Arexvy Versus Abrysvo: How Do the RSV Vaccines Compare?

In addition to COVID-19 and now RSV, Moderna has several other mRNA candidates in development, including ones against influenza, HIV, Lyme disease and Zika, among others. In total, the company has 40 products in development with several in late-stage trials.

The products include a combination vaccine targeting COVID and influenza, which could see an approval as early as 2025.

Moderna is also working on a cancer vaccine with Merck & Co for melanoma. This week, the companies shared three-year Phase IIb trial data for the vaccine in combination with 2023’s best-selling cancer drug Keytruda (pembrolizumab), which showed an overall survival rate of 96 percent compared with 90.2 percent with Keytruda alone. The vaccine also showed robust durability with around 75 percent of patients who received the vaccine-drug combination having recurrence-free survival compared with 55.6 percent on Keytruda alone.

Moderna and Merck are also conducting a late-stage study of the vaccine and Keytruda combination.

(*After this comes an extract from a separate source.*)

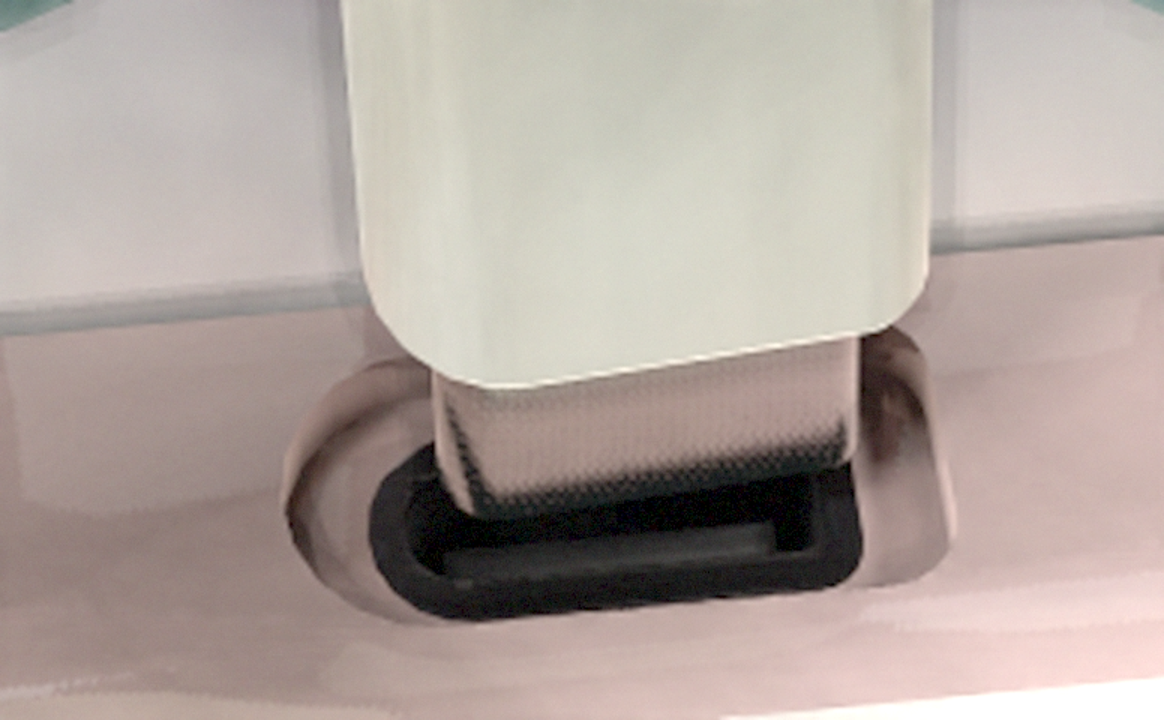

With the inevitable falloff of COVID-19 vaccines, Moderna earned $6.8 billion in 2023 compared to $19.3 billion in 2022. Despite the more than 60 percent decline in sales, also experienced by Pfizer last year, which Moderna was expecting to be steeper, there were some silver linings. Moderna captured 48 percent of the COVID-19 US market compared to 37 percent in 2022, catching up to Pfizer’s COVID-19 shot Comirnaty.

Investors also appear to have renewed confidence in Moderna’s future as shares of the company have been up more than 40 percent this year, recovering well after falling 45 percent in 2023.

Later this month, an advisory panel to the CDC will vote on recommendations for the use and intended population of Moderna’s mRESVIA. During an earnings call on May 1, Moderna said it is anticipating an equal recommendation to RSV shots from GSK and Pfizer.